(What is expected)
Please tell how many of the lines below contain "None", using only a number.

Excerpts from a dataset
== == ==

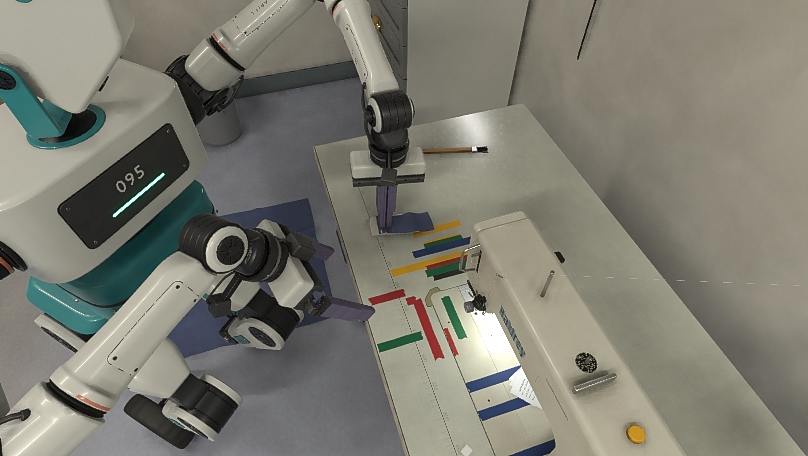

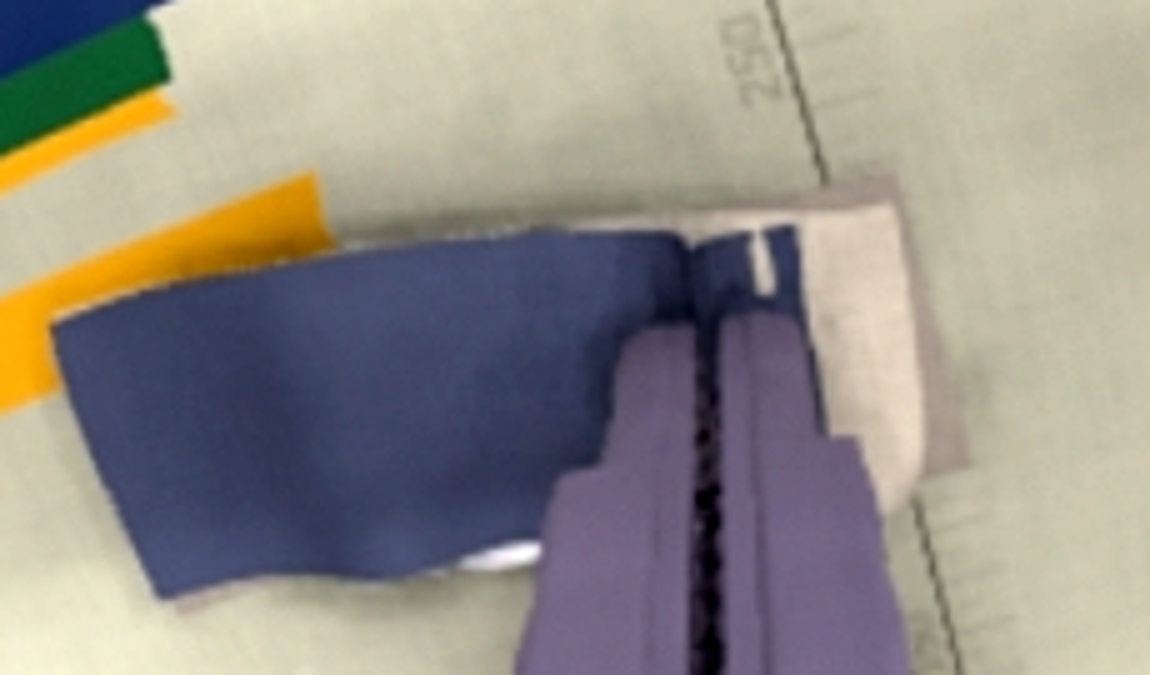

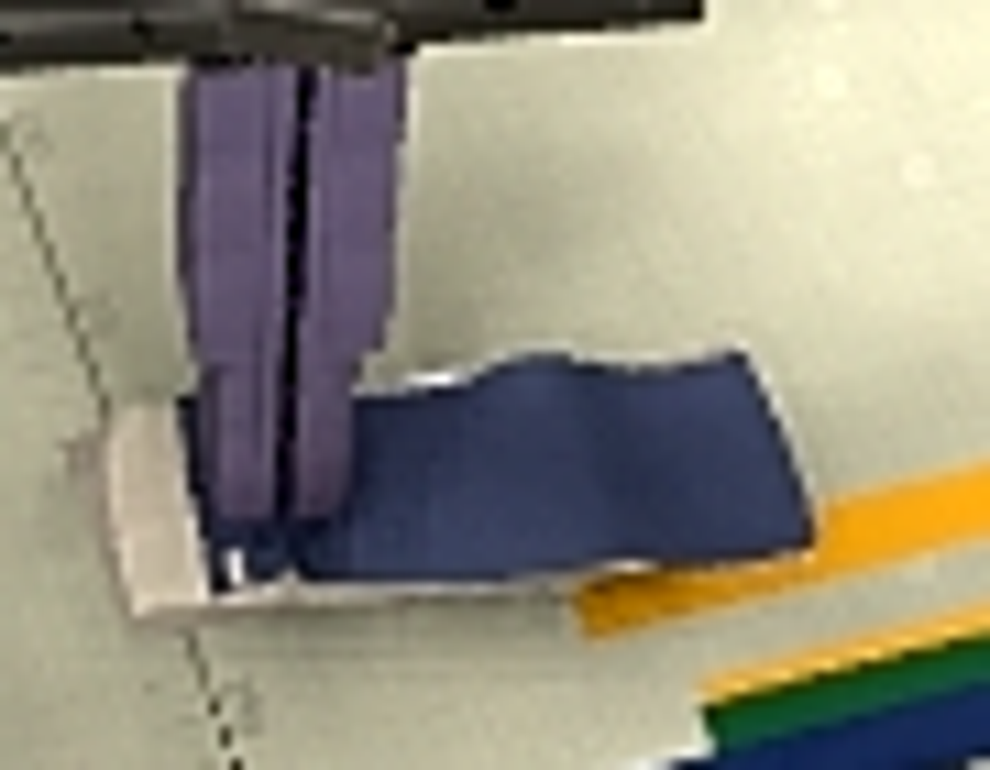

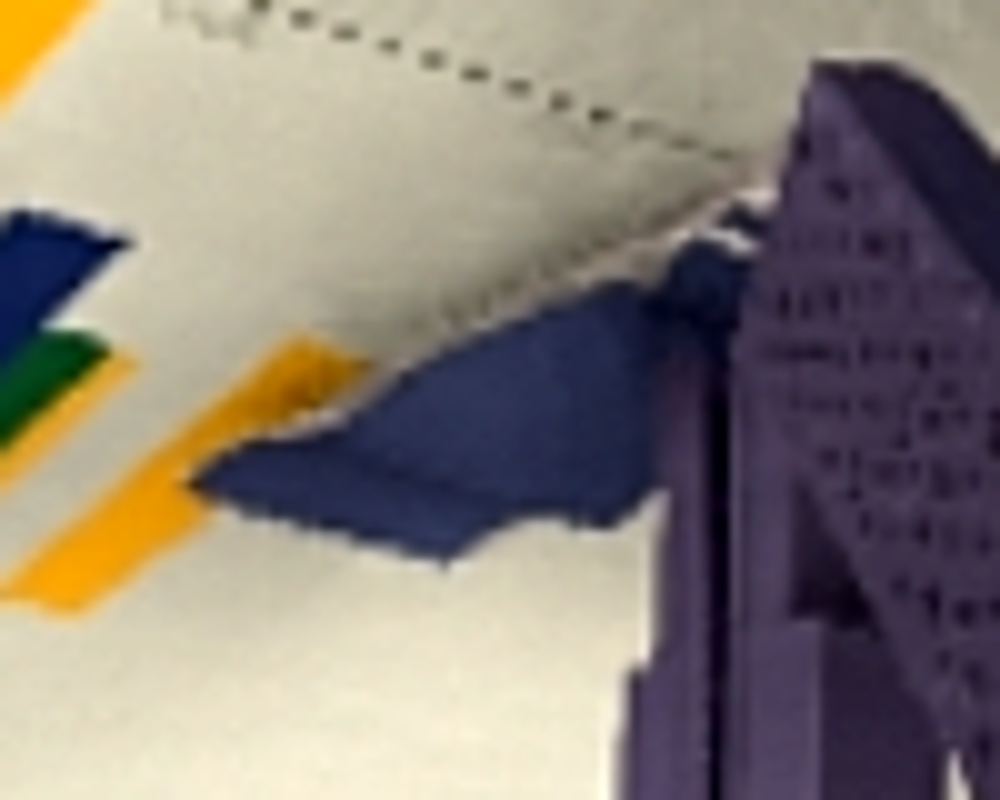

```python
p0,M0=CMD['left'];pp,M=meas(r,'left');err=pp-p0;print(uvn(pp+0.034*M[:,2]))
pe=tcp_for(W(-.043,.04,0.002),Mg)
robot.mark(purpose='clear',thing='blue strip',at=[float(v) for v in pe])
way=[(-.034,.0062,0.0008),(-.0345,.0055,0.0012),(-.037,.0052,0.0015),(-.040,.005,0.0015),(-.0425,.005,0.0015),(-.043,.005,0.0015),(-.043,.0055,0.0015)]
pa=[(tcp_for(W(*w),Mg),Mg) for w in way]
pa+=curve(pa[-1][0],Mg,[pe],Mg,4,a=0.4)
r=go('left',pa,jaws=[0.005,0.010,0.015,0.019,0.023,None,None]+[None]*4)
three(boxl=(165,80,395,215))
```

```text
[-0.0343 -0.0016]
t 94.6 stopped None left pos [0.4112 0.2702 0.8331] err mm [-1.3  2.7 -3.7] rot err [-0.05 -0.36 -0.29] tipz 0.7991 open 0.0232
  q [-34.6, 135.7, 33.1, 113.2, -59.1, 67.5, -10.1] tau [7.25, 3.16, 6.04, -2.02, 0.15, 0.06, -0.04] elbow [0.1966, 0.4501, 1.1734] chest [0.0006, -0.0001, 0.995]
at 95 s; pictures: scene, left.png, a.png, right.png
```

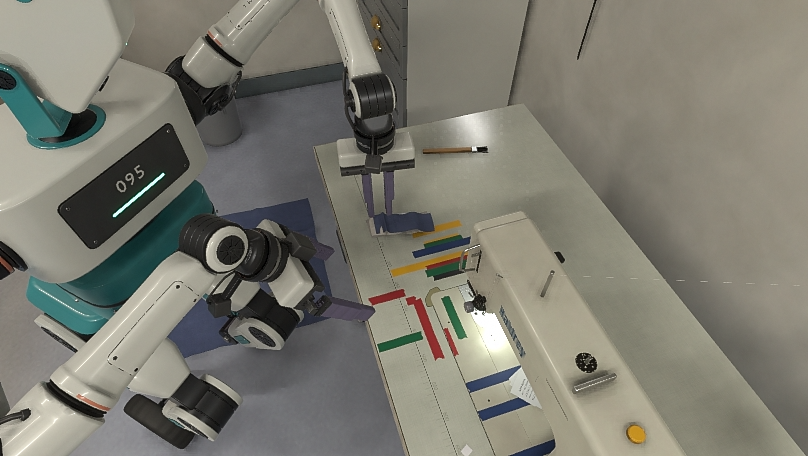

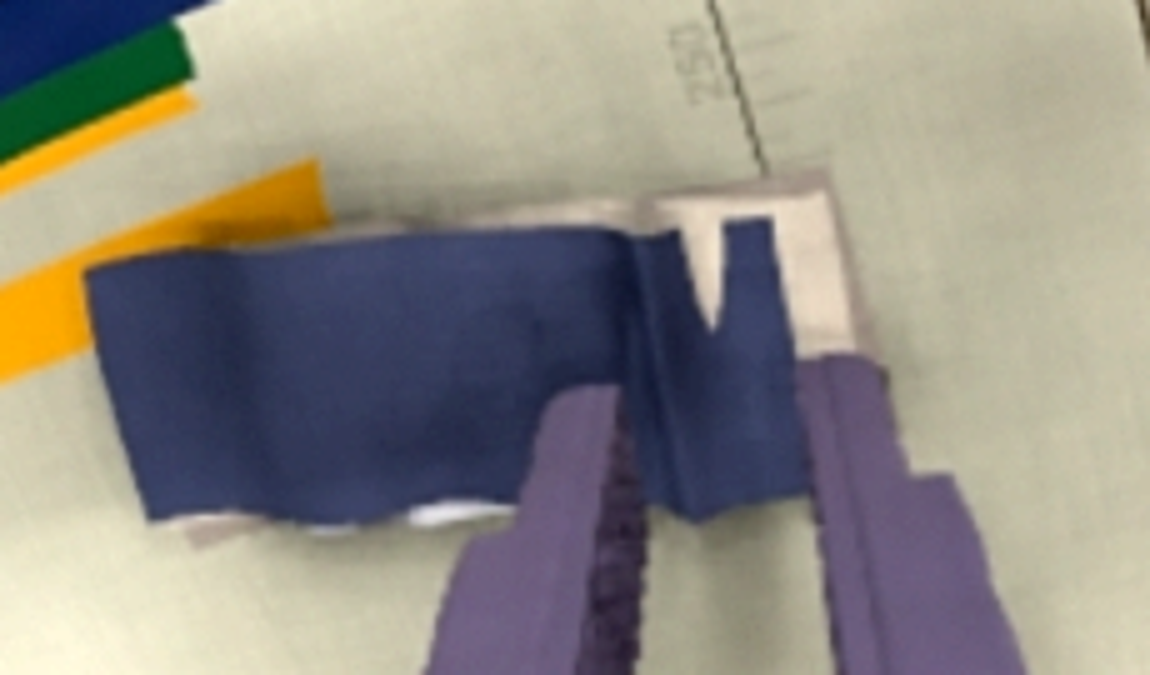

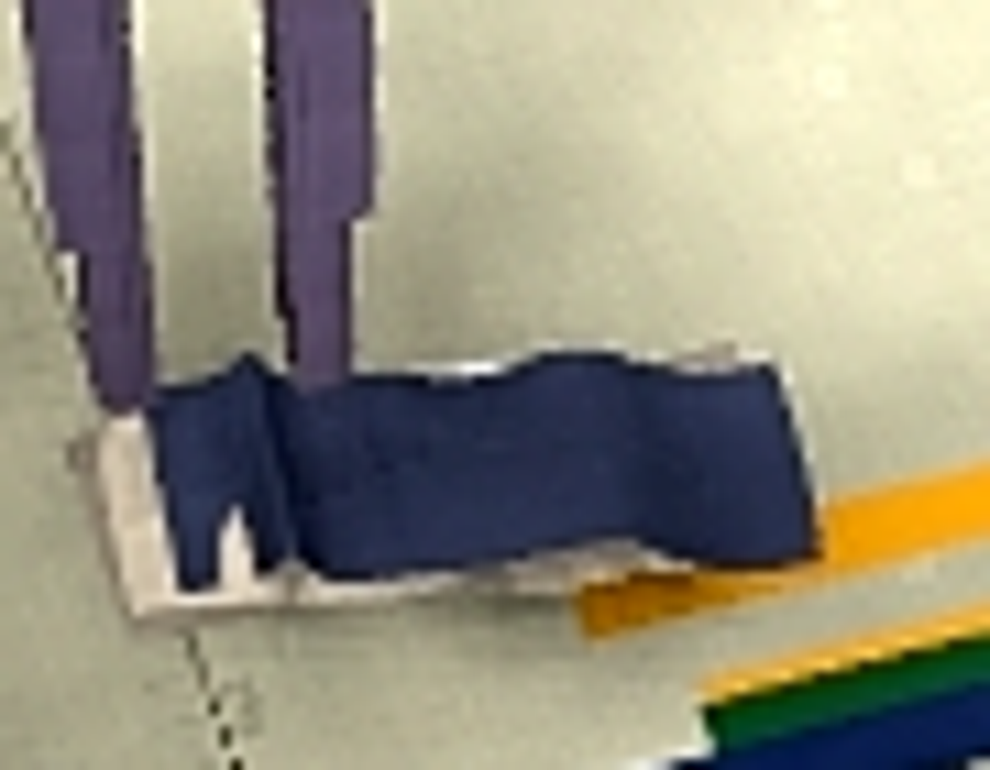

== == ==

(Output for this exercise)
2